Gotchas

This page holds a mixed-up collection of gotchas, tips and hard won advice when working with NetKernel applications.

Markdown documentation unterminated <element> tags

When writing NetKernel book or endpoint documentation markup files, any xml element tags in the text must be either teminated or `quoted` with backticks.

This markup line:

2. Created a <rootspace> with public="false" (want to hide csv file from rest of system)

will cause the following exception to be reported in the NetKernel system log:

org.xml.sax.SAXParseException
The element type "rootspace" must be terminated by the matching end-tag "</rootspace>".

Test xpath expressions with active:fragmentHDS

Use the active:fragmentHDS resource in conjunction with the RequestTrace tool to experiment with xpath expressions (where the expression is supposed to return a single node). You need a org.netkernel.mod.hds space imported into the application space, and then inject a request into an application space, using other resources and test data available:

<request>
  <identifier>active:fragmentHDS</identifier>
  <argument name="xpath"><literal type="string">/teamResults/teamResult[team='Liverpool']</literal></argument>
  <argument name="operand">
        <request>
          <identifier>active:HomeResults</identifier>
            <argument name="matches">active:MatchResults+season@2014-2015</argument>
        </request>
  </argument>
</request>

Endpoint documentation

NetKernel automatically generates a documentation page for every space and endpoint from information provided in the module.xml file. These pages can be enhanced with additional content:

  1. to add a doc (referenced in the module’s etc/system/Docs.xml) for each endpoint you want to document, also specifying <category>doc accessor</category>
  2. adding {endpoint}MyEndpointUri{endpoint} macro to bring in the auto-generated endpoint documentation.

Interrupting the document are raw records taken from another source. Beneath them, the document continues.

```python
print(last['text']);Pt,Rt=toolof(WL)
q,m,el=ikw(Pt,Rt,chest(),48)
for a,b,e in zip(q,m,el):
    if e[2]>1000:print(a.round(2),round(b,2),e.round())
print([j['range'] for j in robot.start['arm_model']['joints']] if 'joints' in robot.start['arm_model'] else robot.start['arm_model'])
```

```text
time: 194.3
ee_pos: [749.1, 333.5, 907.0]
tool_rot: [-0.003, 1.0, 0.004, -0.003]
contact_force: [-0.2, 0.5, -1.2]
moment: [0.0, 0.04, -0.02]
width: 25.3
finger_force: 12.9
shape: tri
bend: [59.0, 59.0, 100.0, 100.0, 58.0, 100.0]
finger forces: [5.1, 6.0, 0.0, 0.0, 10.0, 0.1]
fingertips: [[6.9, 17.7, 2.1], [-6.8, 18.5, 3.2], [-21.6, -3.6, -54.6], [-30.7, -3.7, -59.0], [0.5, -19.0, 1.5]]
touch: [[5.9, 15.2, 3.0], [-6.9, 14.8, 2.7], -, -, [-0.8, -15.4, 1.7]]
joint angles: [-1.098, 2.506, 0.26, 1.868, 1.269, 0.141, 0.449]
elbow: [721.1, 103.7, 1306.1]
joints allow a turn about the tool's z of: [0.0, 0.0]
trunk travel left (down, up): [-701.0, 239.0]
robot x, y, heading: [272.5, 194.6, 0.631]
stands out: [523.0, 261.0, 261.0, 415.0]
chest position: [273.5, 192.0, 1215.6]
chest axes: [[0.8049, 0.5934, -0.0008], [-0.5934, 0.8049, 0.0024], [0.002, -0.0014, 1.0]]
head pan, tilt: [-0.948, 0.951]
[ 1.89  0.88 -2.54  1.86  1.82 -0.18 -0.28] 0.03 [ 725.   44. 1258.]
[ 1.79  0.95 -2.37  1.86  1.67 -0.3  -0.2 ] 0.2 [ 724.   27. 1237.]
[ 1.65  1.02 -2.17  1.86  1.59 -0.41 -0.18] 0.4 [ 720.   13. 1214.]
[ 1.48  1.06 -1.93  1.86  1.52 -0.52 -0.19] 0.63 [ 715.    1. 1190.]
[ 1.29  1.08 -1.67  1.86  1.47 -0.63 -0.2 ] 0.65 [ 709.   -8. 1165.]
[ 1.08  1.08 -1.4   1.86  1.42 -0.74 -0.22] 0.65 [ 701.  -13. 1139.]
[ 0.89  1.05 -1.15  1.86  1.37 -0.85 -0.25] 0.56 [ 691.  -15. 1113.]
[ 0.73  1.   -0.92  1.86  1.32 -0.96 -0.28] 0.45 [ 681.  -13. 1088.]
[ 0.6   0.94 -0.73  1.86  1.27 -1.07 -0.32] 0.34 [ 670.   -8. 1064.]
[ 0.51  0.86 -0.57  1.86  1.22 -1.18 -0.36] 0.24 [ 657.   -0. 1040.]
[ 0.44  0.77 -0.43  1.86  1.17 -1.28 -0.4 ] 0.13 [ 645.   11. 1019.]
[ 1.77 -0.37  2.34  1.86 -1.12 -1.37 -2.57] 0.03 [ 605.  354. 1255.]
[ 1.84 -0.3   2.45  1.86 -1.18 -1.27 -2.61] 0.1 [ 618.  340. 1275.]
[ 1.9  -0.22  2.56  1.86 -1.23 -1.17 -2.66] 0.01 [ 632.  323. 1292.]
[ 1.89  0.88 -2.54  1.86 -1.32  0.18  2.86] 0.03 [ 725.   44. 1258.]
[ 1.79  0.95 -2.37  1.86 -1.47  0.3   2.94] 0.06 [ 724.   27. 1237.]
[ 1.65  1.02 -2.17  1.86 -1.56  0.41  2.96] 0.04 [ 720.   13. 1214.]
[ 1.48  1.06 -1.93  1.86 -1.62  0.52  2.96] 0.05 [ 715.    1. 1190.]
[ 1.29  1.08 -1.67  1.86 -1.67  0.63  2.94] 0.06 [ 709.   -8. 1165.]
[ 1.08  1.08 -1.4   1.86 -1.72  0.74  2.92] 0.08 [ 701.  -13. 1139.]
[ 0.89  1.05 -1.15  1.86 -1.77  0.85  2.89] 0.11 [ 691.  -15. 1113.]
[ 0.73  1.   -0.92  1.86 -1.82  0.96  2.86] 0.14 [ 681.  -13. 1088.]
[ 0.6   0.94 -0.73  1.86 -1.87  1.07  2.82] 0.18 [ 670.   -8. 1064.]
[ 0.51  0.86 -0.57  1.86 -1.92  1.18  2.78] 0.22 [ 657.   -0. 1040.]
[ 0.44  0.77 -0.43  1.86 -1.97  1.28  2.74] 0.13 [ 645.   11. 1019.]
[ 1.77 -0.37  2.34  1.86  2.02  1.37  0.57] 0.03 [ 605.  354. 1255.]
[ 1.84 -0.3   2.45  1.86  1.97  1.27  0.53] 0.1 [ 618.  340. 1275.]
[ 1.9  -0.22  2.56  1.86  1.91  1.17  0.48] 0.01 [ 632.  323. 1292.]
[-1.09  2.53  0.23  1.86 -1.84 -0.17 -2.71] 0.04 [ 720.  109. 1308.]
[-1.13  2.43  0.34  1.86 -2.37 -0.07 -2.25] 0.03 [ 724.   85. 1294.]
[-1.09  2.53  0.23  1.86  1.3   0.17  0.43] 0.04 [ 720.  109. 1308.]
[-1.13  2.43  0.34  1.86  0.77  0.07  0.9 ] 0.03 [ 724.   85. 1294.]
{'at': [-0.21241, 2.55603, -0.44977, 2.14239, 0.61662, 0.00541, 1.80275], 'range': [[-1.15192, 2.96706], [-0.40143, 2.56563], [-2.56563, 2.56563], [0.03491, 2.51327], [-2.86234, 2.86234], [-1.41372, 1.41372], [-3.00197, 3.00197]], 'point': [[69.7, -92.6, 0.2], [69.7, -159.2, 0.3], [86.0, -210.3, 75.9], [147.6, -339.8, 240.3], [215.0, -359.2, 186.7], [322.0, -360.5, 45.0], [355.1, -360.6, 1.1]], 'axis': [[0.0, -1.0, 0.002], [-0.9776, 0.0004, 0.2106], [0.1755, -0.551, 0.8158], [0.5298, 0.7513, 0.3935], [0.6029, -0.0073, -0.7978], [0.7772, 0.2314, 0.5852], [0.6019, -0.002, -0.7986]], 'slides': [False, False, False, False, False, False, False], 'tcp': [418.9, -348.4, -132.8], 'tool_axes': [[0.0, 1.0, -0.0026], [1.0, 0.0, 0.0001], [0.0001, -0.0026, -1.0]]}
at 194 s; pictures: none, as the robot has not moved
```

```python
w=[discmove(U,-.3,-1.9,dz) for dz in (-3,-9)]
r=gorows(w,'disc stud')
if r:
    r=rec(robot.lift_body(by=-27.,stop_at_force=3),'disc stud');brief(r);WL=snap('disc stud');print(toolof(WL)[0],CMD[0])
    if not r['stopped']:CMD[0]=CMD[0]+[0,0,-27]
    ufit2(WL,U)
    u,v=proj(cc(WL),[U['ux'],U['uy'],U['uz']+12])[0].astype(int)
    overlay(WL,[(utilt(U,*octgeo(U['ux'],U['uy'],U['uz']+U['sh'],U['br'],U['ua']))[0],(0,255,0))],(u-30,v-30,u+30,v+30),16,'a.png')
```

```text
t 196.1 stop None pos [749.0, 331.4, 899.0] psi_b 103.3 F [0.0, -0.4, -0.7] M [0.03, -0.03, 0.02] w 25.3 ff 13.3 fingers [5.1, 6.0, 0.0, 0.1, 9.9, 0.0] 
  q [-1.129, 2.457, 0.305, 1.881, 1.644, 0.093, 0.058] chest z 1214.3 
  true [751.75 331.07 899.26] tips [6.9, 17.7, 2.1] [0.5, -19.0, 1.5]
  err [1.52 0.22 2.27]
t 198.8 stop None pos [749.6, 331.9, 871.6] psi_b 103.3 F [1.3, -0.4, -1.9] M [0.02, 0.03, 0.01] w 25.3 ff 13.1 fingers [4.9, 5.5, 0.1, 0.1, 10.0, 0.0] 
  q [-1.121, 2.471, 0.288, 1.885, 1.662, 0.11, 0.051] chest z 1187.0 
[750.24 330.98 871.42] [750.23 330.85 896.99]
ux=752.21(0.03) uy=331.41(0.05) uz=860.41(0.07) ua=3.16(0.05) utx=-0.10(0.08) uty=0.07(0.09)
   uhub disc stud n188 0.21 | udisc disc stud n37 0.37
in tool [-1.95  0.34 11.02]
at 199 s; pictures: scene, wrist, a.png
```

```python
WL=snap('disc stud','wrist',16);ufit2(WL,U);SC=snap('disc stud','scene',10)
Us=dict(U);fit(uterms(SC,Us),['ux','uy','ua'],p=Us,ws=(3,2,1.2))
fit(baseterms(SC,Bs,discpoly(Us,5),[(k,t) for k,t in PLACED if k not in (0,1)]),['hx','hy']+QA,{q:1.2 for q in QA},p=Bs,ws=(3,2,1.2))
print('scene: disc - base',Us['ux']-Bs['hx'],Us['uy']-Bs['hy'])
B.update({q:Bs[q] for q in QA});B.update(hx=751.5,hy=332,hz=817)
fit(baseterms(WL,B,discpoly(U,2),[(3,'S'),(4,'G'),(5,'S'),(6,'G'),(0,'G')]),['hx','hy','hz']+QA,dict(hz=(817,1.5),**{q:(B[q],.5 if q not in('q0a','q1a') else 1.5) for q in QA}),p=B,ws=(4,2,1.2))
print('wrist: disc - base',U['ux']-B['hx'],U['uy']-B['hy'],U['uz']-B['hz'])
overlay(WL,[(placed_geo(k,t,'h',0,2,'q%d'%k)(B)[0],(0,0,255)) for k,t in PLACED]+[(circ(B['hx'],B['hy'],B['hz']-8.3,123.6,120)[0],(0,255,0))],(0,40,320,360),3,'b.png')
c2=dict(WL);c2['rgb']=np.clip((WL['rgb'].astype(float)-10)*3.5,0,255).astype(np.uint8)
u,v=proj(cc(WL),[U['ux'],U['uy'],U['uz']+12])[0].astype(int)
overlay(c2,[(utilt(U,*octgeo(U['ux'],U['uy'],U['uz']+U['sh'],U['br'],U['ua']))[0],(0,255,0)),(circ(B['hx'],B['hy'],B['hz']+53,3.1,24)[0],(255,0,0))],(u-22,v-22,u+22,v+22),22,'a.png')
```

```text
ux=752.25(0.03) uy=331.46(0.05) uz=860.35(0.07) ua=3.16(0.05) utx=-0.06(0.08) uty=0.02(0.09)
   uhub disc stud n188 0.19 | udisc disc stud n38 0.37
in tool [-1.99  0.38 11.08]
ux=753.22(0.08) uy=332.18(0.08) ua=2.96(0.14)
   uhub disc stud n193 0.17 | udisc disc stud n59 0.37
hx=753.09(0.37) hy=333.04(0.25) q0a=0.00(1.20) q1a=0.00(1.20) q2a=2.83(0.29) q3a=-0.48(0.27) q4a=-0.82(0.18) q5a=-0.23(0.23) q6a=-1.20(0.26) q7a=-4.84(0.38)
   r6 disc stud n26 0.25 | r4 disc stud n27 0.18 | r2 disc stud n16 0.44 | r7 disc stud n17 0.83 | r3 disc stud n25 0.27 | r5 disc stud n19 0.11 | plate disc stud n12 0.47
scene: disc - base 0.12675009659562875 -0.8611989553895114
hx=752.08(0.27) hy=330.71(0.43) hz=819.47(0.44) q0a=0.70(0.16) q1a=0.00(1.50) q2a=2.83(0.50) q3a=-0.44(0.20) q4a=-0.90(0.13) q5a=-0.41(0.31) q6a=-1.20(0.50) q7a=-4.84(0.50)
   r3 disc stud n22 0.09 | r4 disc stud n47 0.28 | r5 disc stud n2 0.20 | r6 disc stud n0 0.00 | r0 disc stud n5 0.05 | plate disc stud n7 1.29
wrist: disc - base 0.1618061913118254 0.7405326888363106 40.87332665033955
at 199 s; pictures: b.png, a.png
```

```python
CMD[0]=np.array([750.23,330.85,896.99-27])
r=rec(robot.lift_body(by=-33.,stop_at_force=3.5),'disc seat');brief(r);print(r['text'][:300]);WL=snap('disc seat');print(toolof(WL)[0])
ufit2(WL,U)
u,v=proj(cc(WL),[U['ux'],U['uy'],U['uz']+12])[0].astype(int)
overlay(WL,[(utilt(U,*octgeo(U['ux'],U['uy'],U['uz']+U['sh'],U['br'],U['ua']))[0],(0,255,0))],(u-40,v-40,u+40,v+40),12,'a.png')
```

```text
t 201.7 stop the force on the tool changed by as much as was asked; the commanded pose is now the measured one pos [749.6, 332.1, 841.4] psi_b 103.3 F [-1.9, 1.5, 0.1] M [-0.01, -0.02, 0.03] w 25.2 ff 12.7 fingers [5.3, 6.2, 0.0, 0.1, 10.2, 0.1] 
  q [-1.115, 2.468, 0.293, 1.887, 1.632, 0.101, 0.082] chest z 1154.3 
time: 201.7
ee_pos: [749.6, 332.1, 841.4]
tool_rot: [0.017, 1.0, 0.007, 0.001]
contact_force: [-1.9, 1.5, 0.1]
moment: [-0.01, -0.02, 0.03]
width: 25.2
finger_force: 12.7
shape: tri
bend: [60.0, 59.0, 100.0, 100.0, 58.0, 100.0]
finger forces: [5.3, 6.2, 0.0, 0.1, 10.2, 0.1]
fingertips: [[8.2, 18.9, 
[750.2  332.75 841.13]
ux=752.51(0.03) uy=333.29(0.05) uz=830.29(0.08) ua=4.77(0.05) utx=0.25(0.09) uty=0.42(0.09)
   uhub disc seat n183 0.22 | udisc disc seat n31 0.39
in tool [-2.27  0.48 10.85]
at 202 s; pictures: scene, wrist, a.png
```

Also, if you add a doc for an endpoint (using the {endpoint .. {/endpoint}) macro, it will not show up properly in the Space Explorer until you rebuild the search index of the NK instance.

XUnit test space endpoints must be public

All endpoints in a NetKernel XUnit unit test space MUST BE PUBLIC! This includes any <import>ed spaces required for the tests. Private endpoints (with <private />) simply cannot be resolved by the external XUnit test manager, and your tests will fail mysteriously with Request Resolution Failure errors.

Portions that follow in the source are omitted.